- Born: December 24, 1959 (age 66) Indianapolis, Indiana USA
- Education: Harvard University (AB) (Biological Anthropology) McGill University (MA) (Medical Anthropology) Indiana University (MA) (Bioanthropology) Indiana University (MD) Indiana University (PhD) (Anthropology)
- Occupations: Academic Physician Anthropologist
- Years active: 1988–present
- Medical career
- Field: Internal Medicine Infectious Diseases
- Institutions: Washington University in St. Louis
- Research: Sexually Transmitted Diseases
- Website: https://artsci.wustl.edu/faculty-staff/bradley-stoner

= Bradley P. Stoner =

American anthropologist

Bradley P. Stoner (born December 24, 1959) is an American sociocultural anthropologist and Head of the Department of Public Health Sciences at Queen's University. He is the former president of the American Sexually Transmitted Diseases Association and is regarded as an expert on the study of sexually transmitted infections.

== Education ==
Stoner graduated magna cum laude in anthropology from Harvard University in 1981 with an A.B. having studied biological anthropology. He then pursued master's degrees in medical anthropology and bioanthropology from McGill University on the William Lyon Mackenzie King Scholarship and Indiana University, respectively. He then attended Indiana University for medical school, earning his MD in 1987 and his PhD in anthropology in 1989. In 1987, he spent a year in Peru as a Fulbright Scholar conducting field research. His dissertation was titled, "Health Care Delivery and Health Resource Utilization in a Highland Andean Community of Southern Peru."

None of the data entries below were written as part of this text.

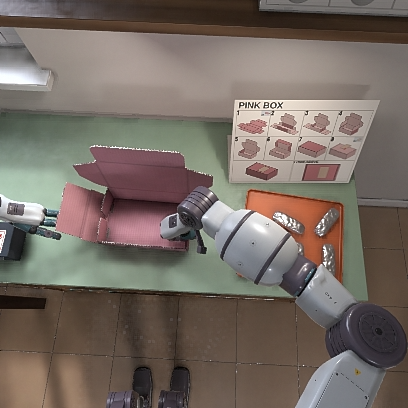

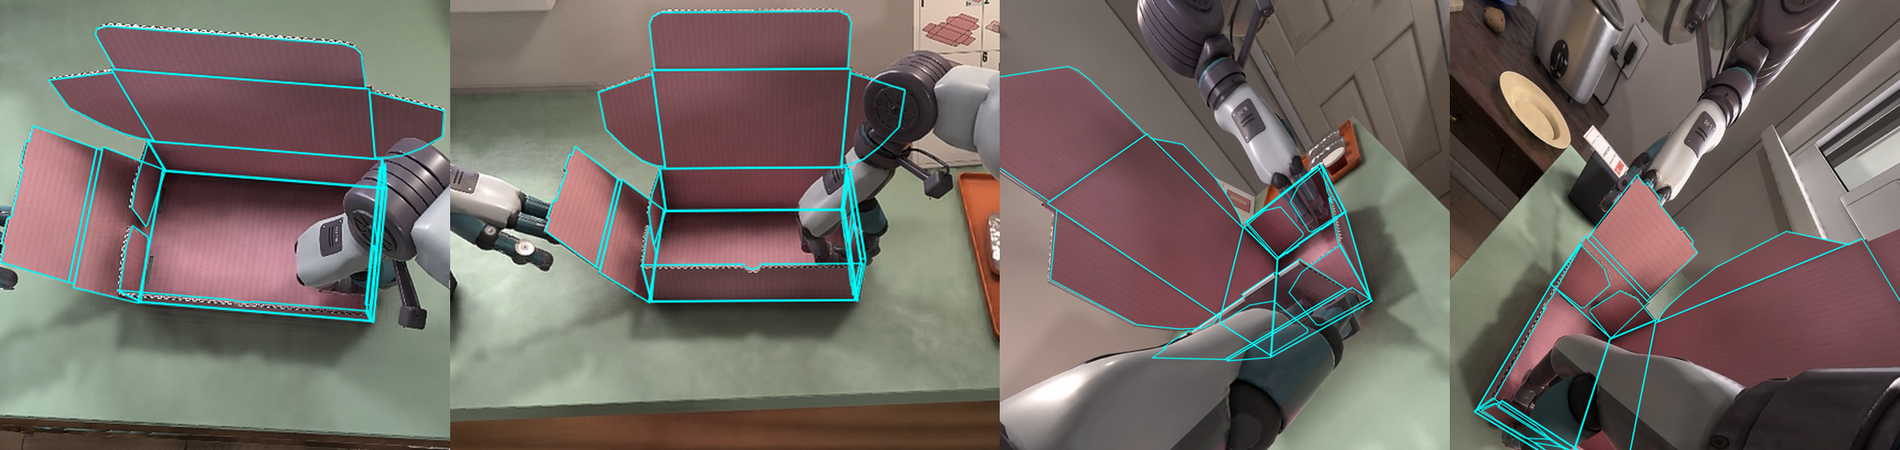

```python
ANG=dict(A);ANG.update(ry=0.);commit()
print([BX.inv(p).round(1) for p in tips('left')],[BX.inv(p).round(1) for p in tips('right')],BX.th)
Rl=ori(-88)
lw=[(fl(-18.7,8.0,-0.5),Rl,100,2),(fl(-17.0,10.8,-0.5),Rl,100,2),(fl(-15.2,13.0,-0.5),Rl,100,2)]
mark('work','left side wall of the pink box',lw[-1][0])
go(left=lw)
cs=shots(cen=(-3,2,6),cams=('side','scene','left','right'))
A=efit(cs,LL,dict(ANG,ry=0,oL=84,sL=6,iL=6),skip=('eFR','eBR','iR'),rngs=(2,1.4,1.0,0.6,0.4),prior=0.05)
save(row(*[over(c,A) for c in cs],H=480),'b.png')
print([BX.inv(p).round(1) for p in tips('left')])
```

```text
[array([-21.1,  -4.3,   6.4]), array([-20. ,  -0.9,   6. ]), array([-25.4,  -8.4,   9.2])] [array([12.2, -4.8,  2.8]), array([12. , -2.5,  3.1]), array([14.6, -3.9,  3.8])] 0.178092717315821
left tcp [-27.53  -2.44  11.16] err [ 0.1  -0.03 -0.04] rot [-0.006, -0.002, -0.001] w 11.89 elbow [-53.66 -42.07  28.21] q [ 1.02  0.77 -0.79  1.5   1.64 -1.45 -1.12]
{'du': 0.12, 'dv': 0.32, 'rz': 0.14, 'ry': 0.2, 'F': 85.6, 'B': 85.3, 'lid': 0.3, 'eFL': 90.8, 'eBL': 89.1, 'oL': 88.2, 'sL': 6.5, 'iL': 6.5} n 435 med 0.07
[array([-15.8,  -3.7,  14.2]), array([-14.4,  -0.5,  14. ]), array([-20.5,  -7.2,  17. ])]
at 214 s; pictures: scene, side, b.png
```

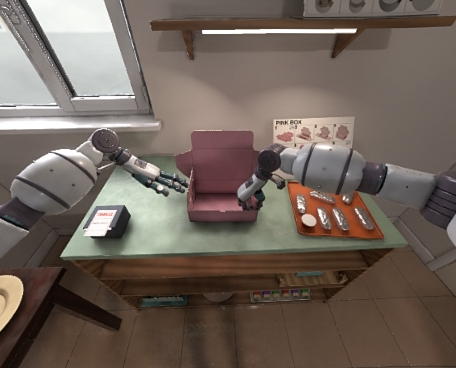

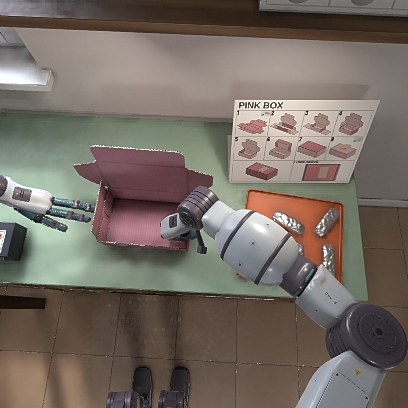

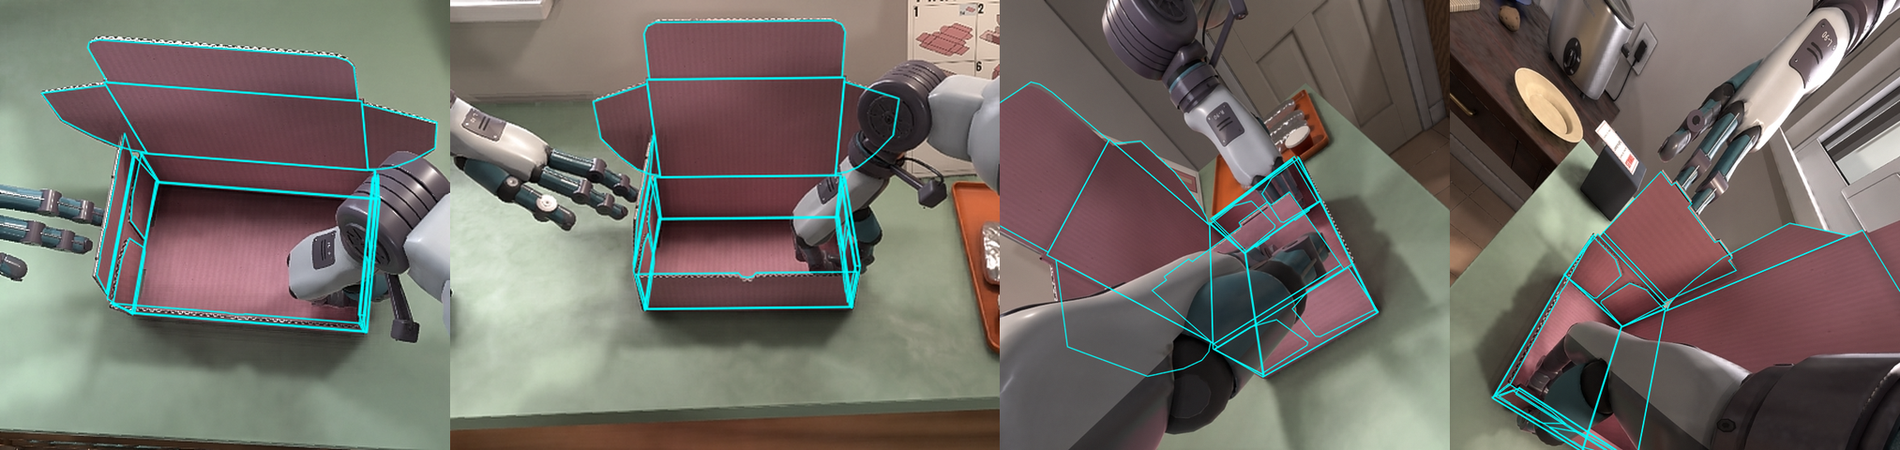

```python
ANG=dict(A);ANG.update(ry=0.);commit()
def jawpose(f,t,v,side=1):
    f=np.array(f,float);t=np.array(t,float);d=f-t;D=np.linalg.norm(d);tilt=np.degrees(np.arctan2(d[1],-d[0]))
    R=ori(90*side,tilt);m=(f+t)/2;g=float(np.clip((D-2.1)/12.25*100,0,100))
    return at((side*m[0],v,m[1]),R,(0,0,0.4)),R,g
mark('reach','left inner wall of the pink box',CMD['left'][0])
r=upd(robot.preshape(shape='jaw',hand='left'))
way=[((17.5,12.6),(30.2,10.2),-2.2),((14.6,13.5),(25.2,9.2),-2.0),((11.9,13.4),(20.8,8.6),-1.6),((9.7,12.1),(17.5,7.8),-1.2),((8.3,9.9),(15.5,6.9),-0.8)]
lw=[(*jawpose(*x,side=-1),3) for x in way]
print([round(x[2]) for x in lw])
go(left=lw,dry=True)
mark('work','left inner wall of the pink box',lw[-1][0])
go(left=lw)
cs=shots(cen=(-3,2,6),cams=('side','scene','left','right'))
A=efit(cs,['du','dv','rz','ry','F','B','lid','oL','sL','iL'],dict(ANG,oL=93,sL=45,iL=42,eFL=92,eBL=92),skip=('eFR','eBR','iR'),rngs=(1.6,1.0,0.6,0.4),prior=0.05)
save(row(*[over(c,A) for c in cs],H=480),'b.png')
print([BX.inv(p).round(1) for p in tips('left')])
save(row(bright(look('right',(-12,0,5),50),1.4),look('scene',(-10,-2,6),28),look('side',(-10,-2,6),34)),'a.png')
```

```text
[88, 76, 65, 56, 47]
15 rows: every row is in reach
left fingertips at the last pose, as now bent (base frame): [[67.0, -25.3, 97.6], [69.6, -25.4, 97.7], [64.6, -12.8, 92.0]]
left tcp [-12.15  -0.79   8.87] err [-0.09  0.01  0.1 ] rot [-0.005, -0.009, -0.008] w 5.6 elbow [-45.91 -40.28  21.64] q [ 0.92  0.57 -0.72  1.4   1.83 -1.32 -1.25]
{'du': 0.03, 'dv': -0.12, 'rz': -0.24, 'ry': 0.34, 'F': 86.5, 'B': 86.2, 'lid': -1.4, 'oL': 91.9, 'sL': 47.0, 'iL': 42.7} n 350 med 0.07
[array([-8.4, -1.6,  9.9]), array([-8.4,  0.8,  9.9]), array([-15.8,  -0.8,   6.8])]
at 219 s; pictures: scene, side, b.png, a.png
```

Stoner began his postgraduate medical training in internal medicine at Duke University in 1988. Graduating three years later, he completed a senior research fellowship in infectious diseases at the University of Washington between 1991 and 1994.

== Career ==
While at the University of Washington for his senior research fellowship, Stoner worked as a research associate in the Department of Anthropology. In 1994, he also served as an acting instructor in the Division of Allergy and Infectious Diseases at the University of Washington School of Medicine.

In 1995, upon completion of his research fellowship, Stoner moved to St. Louis to hold a dual assistant professorships in the Division of Infectious Diseases in Department of Internal Medicine at the Washington University School of Medicine and Department of Anthropology in the Washington University in St. Louis Faculty of Arts and Sciences. In 2001, he was awarded a dual associate professorship in the same departments. In 1995, he also became the medical director of the St. Louis STD/HIV Prevention Training Center. From 1995 to 2006, Stoner served as Chief of STD Services for the St. Louis County Department of Health. In 2019, he was named co-director of the Midwest Center for Capacity Building Assistance for HIV Prevention.

Between 2004 and 2005, Stoner worked at the World Health Organization in Geneva as a visiting medical officer in the Department of HIV and the Department of Reproductive Health and Research.

From 2017 to 2021, Stoner served first as a Member, and then as co-chair, of the Centers for Disease Control and Prevention (CDC) and Health Resources and Services Administration (HRSA) Advisory Committee on HIV, Viral Hepatitis, and STD Prevention and Treatment (CHAC).

In May 2020, while an associate professor of medicine and anthropology at Washington University School of Medicine and Washington University in St. Louis, Stoner was recruited by Queen's University and appointed as Professor and Head of the Department of Public Health Sciences for the Faculty of Health Sciences, with cross-appointment as Professor of Medicine (Division of Infectious Diseases). His appointment became official on October 1, 2020.

In June 2024, Dr. Bradley P. Stoner was selected to be the director of the division of STD Prevention at the Center for Disease Control.

== Research ==
Stoner has research interests in the comparative epidemiology of sexually transmitted infections, the social formation of sickness and health, and medical decision-making and health care utilization. He also conducts research in the United States and Peru on the sociocultural aspects of STD control, specifically into the analysis of sex partner networks, and patient perception of symptoms and subsequent health-seeking responses. He uses anthropology-based ethnographic approaches in his research to address STD/HIV transmission, specifically advances in epidemiology and mathematical modeling.

== Honors and awards ==
In 1985, Stoner was awarded the W.H.R. Rivers Student Prize from the Society for Medical Anthropology. In 1987, he was the recipient of a Fulbright Scholarship for work he conducted in Peru. In 1991, Stoner was awarded a Senior Research Fellowship from the National Institutes of Health.

In 2012, Stoner was elected president of American Sexually Transmitted Diseases Association for a two-year term. During his presidency, Stoner led the changing of the name of the association's lifetime achievement award from the "Thomas Parran Award" due to Parran's association with the notorious Tuskegee syphilis experiment and Guatemala syphilis experiment in the 1930s and 1940s as Surgeon General of the United States.

In 2022, the Department of Anthropology at Washington University, St. Louis, established the Bradley P. Stoner award for excellence in medical anthropology. This recognized the enormous success of the Medicine and Society program he developed.